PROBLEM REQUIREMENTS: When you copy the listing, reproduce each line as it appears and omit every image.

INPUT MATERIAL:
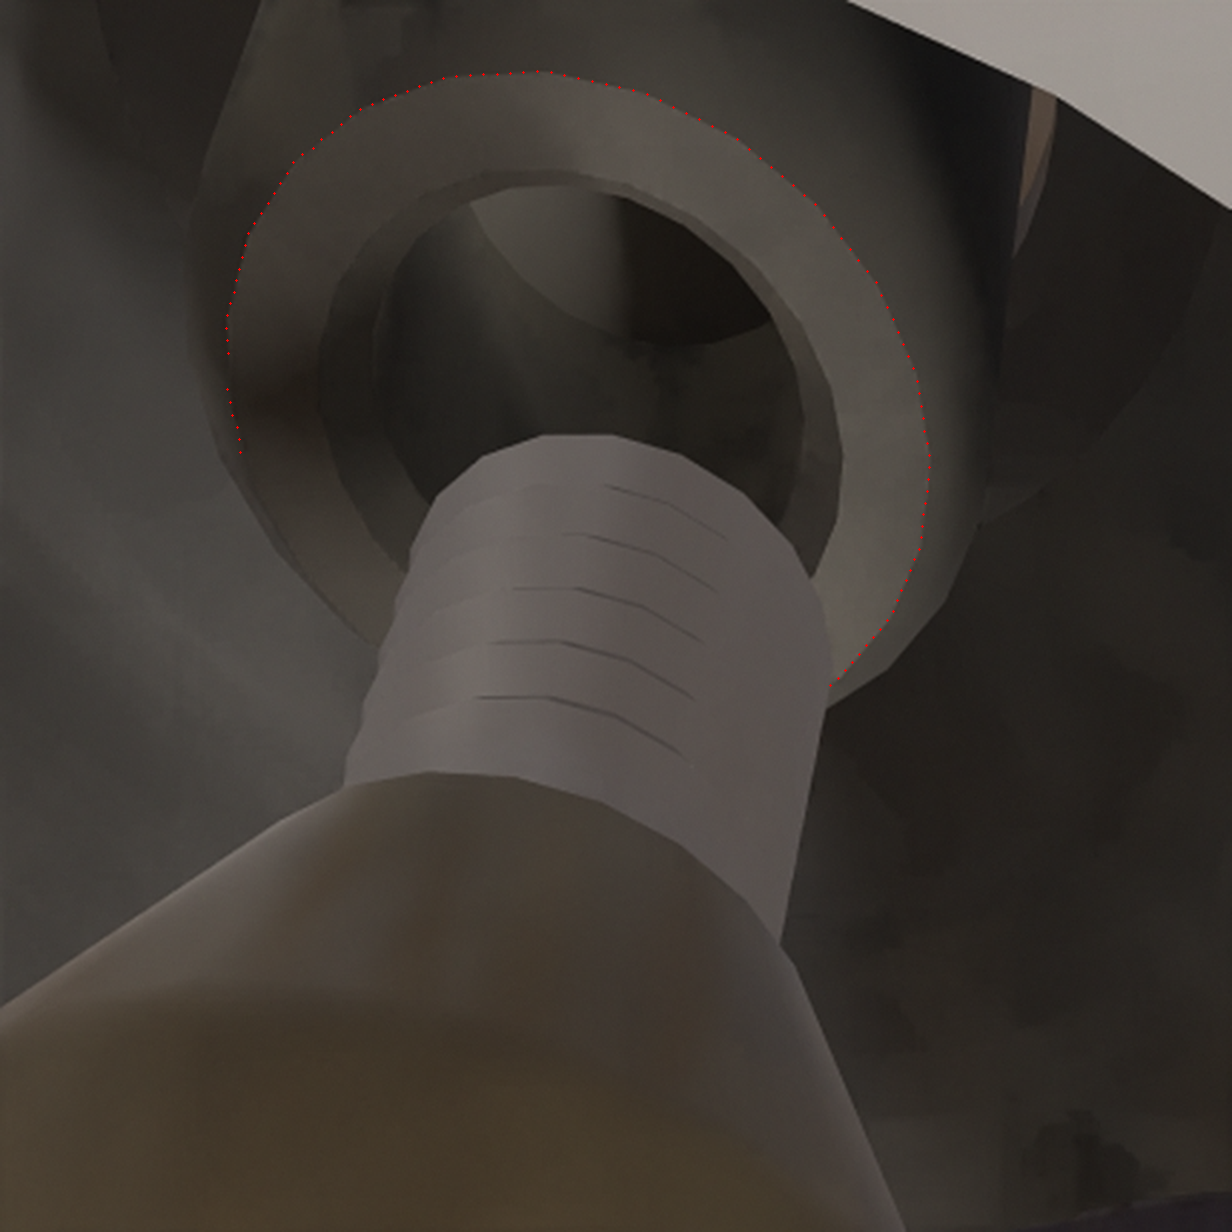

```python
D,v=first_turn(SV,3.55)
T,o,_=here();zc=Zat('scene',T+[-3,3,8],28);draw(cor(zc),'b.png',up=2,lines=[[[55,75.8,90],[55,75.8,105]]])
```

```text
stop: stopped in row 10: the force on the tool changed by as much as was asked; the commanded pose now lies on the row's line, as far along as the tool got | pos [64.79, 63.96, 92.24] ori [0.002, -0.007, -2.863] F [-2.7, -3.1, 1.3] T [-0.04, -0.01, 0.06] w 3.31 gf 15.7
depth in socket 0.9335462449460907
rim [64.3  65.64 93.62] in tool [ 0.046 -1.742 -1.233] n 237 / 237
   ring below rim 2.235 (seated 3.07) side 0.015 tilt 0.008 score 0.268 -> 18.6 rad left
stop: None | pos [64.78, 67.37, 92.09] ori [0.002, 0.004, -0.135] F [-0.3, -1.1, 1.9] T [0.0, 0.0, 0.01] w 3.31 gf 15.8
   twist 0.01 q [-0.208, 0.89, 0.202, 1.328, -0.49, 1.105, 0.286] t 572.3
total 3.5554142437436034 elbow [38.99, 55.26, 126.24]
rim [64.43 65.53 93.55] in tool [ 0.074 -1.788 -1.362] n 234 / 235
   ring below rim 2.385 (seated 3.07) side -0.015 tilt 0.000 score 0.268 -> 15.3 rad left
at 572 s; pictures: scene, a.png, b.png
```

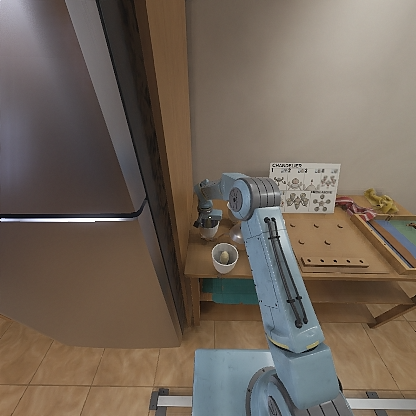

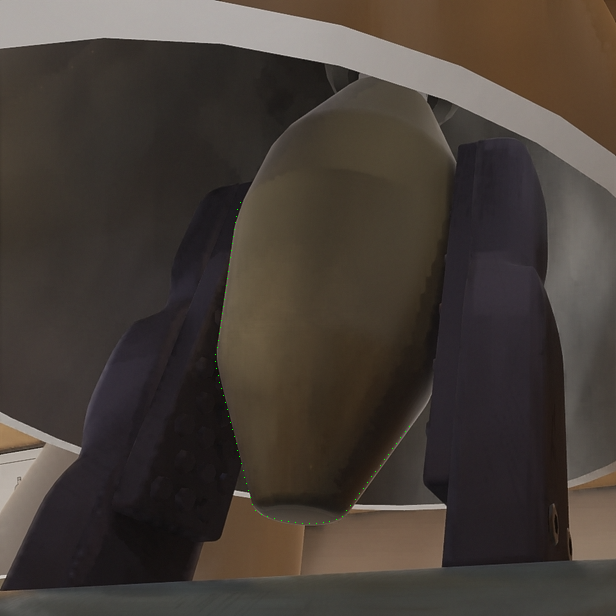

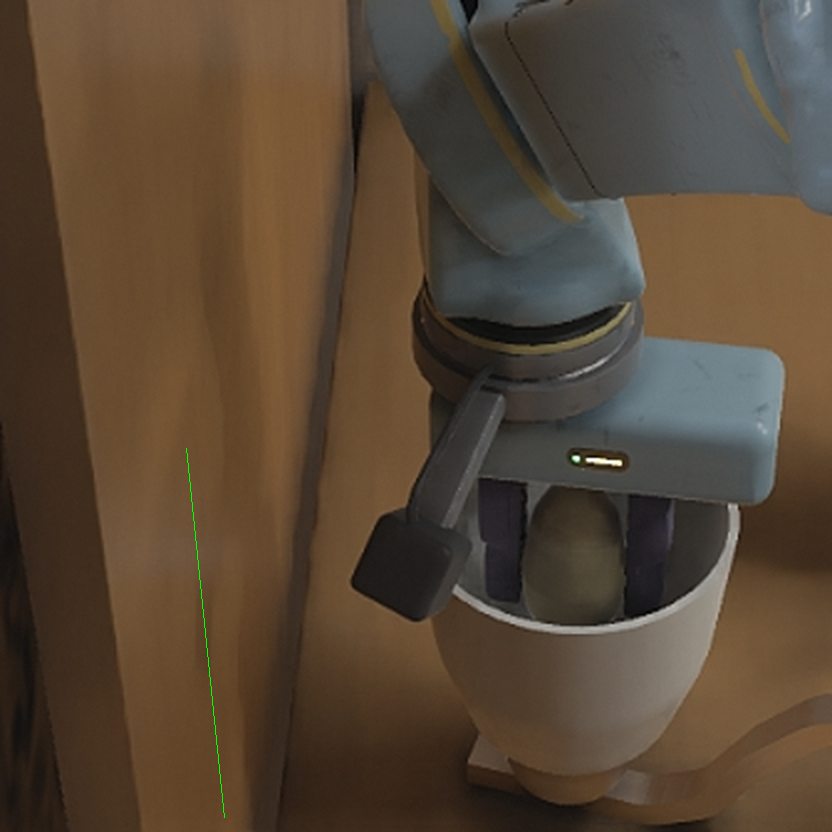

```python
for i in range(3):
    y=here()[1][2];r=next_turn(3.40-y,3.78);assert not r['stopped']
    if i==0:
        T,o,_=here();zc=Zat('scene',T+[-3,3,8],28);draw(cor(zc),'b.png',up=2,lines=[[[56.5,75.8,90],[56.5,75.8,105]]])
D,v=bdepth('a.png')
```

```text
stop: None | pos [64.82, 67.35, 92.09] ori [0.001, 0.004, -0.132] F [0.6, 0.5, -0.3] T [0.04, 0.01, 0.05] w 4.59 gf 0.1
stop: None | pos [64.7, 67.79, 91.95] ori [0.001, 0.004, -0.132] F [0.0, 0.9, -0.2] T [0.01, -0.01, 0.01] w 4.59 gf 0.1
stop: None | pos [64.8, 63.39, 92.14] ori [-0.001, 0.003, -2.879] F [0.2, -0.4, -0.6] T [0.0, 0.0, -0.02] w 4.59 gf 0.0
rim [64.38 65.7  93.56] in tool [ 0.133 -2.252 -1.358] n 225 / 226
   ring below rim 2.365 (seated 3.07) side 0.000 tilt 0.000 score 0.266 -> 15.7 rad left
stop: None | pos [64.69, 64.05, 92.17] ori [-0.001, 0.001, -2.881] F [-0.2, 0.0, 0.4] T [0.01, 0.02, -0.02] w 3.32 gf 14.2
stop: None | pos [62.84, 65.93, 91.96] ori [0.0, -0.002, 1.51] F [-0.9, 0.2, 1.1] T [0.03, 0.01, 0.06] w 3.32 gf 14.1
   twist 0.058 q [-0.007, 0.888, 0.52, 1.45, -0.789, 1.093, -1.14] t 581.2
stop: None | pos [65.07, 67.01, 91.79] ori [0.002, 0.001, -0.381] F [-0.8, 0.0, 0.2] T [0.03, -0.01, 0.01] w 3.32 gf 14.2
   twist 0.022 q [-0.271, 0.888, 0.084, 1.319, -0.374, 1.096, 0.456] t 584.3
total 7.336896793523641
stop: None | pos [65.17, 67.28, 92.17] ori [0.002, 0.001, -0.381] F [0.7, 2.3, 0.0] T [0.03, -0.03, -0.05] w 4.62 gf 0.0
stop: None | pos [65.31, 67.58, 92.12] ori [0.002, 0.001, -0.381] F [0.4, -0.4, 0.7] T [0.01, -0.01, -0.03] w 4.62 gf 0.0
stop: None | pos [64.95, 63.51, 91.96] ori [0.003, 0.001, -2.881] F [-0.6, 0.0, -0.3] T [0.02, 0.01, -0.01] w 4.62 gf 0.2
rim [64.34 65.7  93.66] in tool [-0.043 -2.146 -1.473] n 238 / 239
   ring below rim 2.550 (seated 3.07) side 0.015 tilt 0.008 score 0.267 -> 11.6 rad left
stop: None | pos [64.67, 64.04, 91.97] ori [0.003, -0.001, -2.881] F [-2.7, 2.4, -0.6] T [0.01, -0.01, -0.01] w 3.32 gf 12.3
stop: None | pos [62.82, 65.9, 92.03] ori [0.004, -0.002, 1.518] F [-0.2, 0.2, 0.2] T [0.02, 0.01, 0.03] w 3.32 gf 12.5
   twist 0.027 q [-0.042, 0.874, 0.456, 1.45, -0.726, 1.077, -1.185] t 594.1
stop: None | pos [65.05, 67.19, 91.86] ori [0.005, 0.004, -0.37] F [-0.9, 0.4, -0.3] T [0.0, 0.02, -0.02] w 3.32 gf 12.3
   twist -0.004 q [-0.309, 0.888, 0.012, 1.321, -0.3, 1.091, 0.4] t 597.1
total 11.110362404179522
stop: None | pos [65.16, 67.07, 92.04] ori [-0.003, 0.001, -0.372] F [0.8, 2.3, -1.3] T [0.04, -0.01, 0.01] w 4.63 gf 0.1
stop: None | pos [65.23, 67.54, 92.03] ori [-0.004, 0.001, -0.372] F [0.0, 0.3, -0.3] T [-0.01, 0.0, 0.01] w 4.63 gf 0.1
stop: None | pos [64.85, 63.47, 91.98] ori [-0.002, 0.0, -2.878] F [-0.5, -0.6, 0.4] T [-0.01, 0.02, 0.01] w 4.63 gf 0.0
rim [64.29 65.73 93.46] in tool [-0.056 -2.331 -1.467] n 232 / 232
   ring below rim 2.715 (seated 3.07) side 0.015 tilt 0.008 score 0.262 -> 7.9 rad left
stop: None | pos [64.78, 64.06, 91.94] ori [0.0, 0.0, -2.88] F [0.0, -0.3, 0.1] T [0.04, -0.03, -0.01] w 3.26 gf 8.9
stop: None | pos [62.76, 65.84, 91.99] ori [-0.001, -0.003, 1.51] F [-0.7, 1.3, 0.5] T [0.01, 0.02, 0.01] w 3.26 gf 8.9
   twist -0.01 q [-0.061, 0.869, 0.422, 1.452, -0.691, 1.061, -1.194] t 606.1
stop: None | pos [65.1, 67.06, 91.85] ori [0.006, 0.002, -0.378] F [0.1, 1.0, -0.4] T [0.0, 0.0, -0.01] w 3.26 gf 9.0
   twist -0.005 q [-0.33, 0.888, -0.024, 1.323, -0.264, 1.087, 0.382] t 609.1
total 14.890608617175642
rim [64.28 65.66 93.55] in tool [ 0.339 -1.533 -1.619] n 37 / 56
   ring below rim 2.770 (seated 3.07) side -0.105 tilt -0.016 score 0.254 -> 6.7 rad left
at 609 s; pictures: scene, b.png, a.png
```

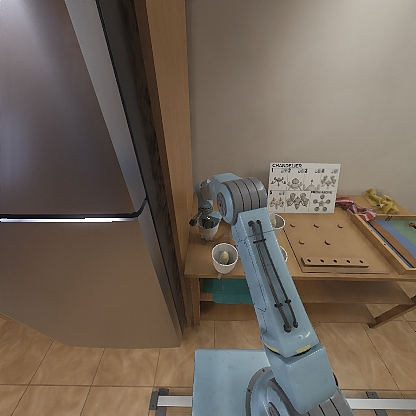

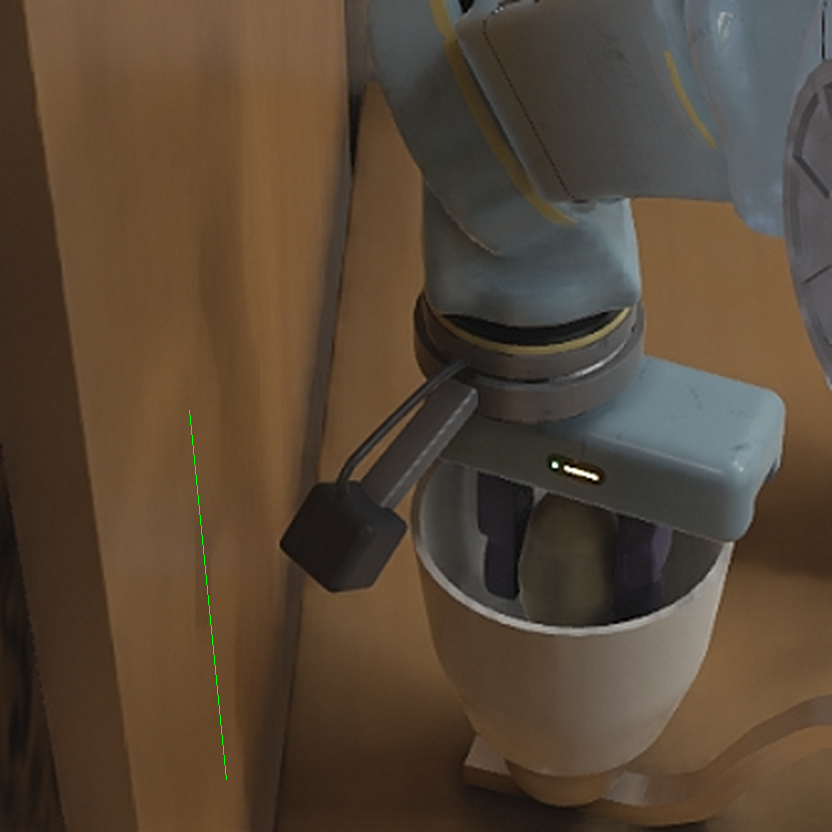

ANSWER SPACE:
```python
D,v=first_turn(SV,3.55)
T,o,_=here();zc=Zat('scene',T+[-3,3,8],28);draw(cor(zc),'b.png',up=2,lines=[[[55,75.8,90],[55,75.8,105]]])
```

```text
stop: stopped in row 10: the force on the tool changed by as much as was asked; the commanded pose now lies on the row's line, as far along as the tool got | pos [64.79, 63.96, 92.24] ori [0.002, -0.007, -2.863] F [-2.7, -3.1, 1.3] T [-0.04, -0.01, 0.06] w 3.31 gf 15.7
depth in socket 0.9335462449460907
rim [64.3  65.64 93.62] in tool [ 0.046 -1.742 -1.233] n 237 / 237
   ring below rim 2.235 (seated 3.07) side 0.015 tilt 0.008 score 0.268 -> 18.6 rad left
stop: None | pos [64.78, 67.37, 92.09] ori [0.002, 0.004, -0.135] F [-0.3, -1.1, 1.9] T [0.0, 0.0, 0.01] w 3.31 gf 15.8
   twist 0.01 q [-0.208, 0.89, 0.202, 1.328, -0.49, 1.105, 0.286] t 572.3
total 3.5554142437436034 elbow [38.99, 55.26, 126.24]
rim [64.43 65.53 93.55] in tool [ 0.074 -1.788 -1.362] n 234 / 235
   ring below rim 2.385 (seated 3.07) side -0.015 tilt 0.000 score 0.268 -> 15.3 rad left
at 572 s; pictures: scene, a.png, b.png
```




```python
for i in range(3):
    y=here()[1][2];r=next_turn(3.40-y,3.78);assert not r['stopped']
    if i==0:
        T,o,_=here();zc=Zat('scene',T+[-3,3,8],28);draw(cor(zc),'b.png',up=2,lines=[[[56.5,75.8,90],[56.5,75.8,105]]])
D,v=bdepth('a.png')
```

```text
stop: None | pos [64.82, 67.35, 92.09] ori [0.001, 0.004, -0.132] F [0.6, 0.5, -0.3] T [0.04, 0.01, 0.05] w 4.59 gf 0.1
stop: None | pos [64.7, 67.79, 91.95] ori [0.001, 0.004, -0.132] F [0.0, 0.9, -0.2] T [0.01, -0.01, 0.01] w 4.59 gf 0.1
stop: None | pos [64.8, 63.39, 92.14] ori [-0.001, 0.003, -2.879] F [0.2, -0.4, -0.6] T [0.0, 0.0, -0.02] w 4.59 gf 0.0
rim [64.38 65.7  93.56] in tool [ 0.133 -2.252 -1.358] n 225 / 226
   ring below rim 2.365 (seated 3.07) side 0.000 tilt 0.000 score 0.266 -> 15.7 rad left
stop: None | pos [64.69, 64.05, 92.17] ori [-0.001, 0.001, -2.881] F [-0.2, 0.0, 0.4] T [0.01, 0.02, -0.02] w 3.32 gf 14.2
stop: None | pos [62.84, 65.93, 91.96] ori [0.0, -0.002, 1.51] F [-0.9, 0.2, 1.1] T [0.03, 0.01, 0.06] w 3.32 gf 14.1
   twist 0.058 q [-0.007, 0.888, 0.52, 1.45, -0.789, 1.093, -1.14] t 581.2
stop: None | pos [65.07, 67.01, 91.79] ori [0.002, 0.001, -0.381] F [-0.8, 0.0, 0.2] T [0.03, -0.01, 0.01] w 3.32 gf 14.2
   twist 0.022 q [-0.271, 0.888, 0.084, 1.319, -0.374, 1.096, 0.456] t 584.3
total 7.336896793523641
stop: None | pos [65.17, 67.28, 92.17] ori [0.002, 0.001, -0.381] F [0.7, 2.3, 0.0] T [0.03, -0.03, -0.05] w 4.62 gf 0.0
stop: None | pos [65.31, 67.58, 92.12] ori [0.002, 0.001, -0.381] F [0.4, -0.4, 0.7] T [0.01, -0.01, -0.03] w 4.62 gf 0.0
stop: None | pos [64.95, 63.51, 91.96] ori [0.003, 0.001, -2.881] F [-0.6, 0.0, -0.3] T [0.02, 0.01, -0.01] w 4.62 gf 0.2
rim [64.34 65.7  93.66] in tool [-0.043 -2.146 -1.473] n 238 / 239
   ring below rim 2.550 (seated 3.07) side 0.015 tilt 0.008 score 0.267 -> 11.6 rad left
stop: None | pos [64.67, 64.04, 91.97] ori [0.003, -0.001, -2.881] F [-2.7, 2.4, -0.6] T [0.01, -0.01, -0.01] w 3.32 gf 12.3
stop: None | pos [62.82, 65.9, 92.03] ori [0.004, -0.002, 1.518] F [-0.2, 0.2, 0.2] T [0.02, 0.01, 0.03] w 3.32 gf 12.5
   twist 0.027 q [-0.042, 0.874, 0.456, 1.45, -0.726, 1.077, -1.185] t 594.1
stop: None | pos [65.05, 67.19, 91.86] ori [0.005, 0.004, -0.37] F [-0.9, 0.4, -0.3] T [0.0, 0.02, -0.02] w 3.32 gf 12.3
   twist -0.004 q [-0.309, 0.888, 0.012, 1.321, -0.3, 1.091, 0.4] t 597.1
total 11.110362404179522
stop: None | pos [65.16, 67.07, 92.04] ori [-0.003, 0.001, -0.372] F [0.8, 2.3, -1.3] T [0.04, -0.01, 0.01] w 4.63 gf 0.1
stop: None | pos [65.23, 67.54, 92.03] ori [-0.004, 0.001, -0.372] F [0.0, 0.3, -0.3] T [-0.01, 0.0, 0.01] w 4.63 gf 0.1
stop: None | pos [64.85, 63.47, 91.98] ori [-0.002, 0.0, -2.878] F [-0.5, -0.6, 0.4] T [-0.01, 0.02, 0.01] w 4.63 gf 0.0
rim [64.29 65.73 93.46] in tool [-0.056 -2.331 -1.467] n 232 / 232
   ring below rim 2.715 (seated 3.07) side 0.015 tilt 0.008 score 0.262 -> 7.9 rad left
stop: None | pos [64.78, 64.06, 91.94] ori [0.0, 0.0, -2.88] F [0.0, -0.3, 0.1] T [0.04, -0.03, -0.01] w 3.26 gf 8.9
stop: None | pos [62.76, 65.84, 91.99] ori [-0.001, -0.003, 1.51] F [-0.7, 1.3, 0.5] T [0.01, 0.02, 0.01] w 3.26 gf 8.9
   twist -0.01 q [-0.061, 0.869, 0.422, 1.452, -0.691, 1.061, -1.194] t 606.1
stop: None | pos [65.1, 67.06, 91.85] ori [0.006, 0.002, -0.378] F [0.1, 1.0, -0.4] T [0.0, 0.0, -0.01] w 3.26 gf 9.0
   twist -0.005 q [-0.33, 0.888, -0.024, 1.323, -0.264, 1.087, 0.382] t 609.1
total 14.890608617175642
rim [64.28 65.66 93.55] in tool [ 0.339 -1.533 -1.619] n 37 / 56
   ring below rim 2.770 (seated 3.07) side -0.105 tilt -0.016 score 0.254 -> 6.7 rad left
at 609 s; pictures: scene, b.png, a.png
```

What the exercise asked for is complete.